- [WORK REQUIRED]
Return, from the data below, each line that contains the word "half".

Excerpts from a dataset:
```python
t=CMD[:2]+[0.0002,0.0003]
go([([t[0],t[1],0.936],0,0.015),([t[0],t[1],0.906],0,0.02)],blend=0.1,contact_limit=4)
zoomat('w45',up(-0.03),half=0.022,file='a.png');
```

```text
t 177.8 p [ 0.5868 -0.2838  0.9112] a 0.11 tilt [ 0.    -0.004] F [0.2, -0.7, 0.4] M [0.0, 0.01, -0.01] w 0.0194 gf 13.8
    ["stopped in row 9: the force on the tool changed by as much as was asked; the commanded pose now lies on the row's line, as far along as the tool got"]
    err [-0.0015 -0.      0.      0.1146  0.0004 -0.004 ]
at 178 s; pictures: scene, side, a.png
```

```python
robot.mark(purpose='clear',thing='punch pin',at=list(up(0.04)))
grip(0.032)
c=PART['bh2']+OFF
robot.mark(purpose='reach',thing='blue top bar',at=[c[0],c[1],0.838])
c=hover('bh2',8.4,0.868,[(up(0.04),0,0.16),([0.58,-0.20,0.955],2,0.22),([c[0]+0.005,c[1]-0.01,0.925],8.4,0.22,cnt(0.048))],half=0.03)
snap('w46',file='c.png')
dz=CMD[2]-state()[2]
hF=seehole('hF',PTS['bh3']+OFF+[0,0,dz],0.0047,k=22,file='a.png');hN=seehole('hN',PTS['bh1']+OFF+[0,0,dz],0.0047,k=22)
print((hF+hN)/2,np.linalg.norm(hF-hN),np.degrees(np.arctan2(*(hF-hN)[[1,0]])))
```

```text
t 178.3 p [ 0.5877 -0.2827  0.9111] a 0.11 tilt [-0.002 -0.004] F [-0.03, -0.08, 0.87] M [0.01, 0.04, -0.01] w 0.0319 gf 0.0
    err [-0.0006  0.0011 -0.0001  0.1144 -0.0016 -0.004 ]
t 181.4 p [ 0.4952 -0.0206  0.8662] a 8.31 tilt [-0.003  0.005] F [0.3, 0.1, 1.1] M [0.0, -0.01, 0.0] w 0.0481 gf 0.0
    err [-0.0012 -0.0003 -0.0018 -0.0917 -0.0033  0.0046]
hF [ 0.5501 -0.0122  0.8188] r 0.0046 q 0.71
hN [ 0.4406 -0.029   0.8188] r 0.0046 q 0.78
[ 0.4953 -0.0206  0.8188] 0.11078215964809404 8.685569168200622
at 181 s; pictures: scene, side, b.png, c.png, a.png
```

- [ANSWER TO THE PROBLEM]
zoomat('w45',up(-0.03),half=0.022,file='a.png');
c=hover('bh2',8.4,0.868,[(up(0.04),0,0.16),([0.58,-0.20,0.955],2,0.22),([c[0]+0.005,c[1]-0.01,0.925],8.4,0.22,cnt(0.048))],half=0.03)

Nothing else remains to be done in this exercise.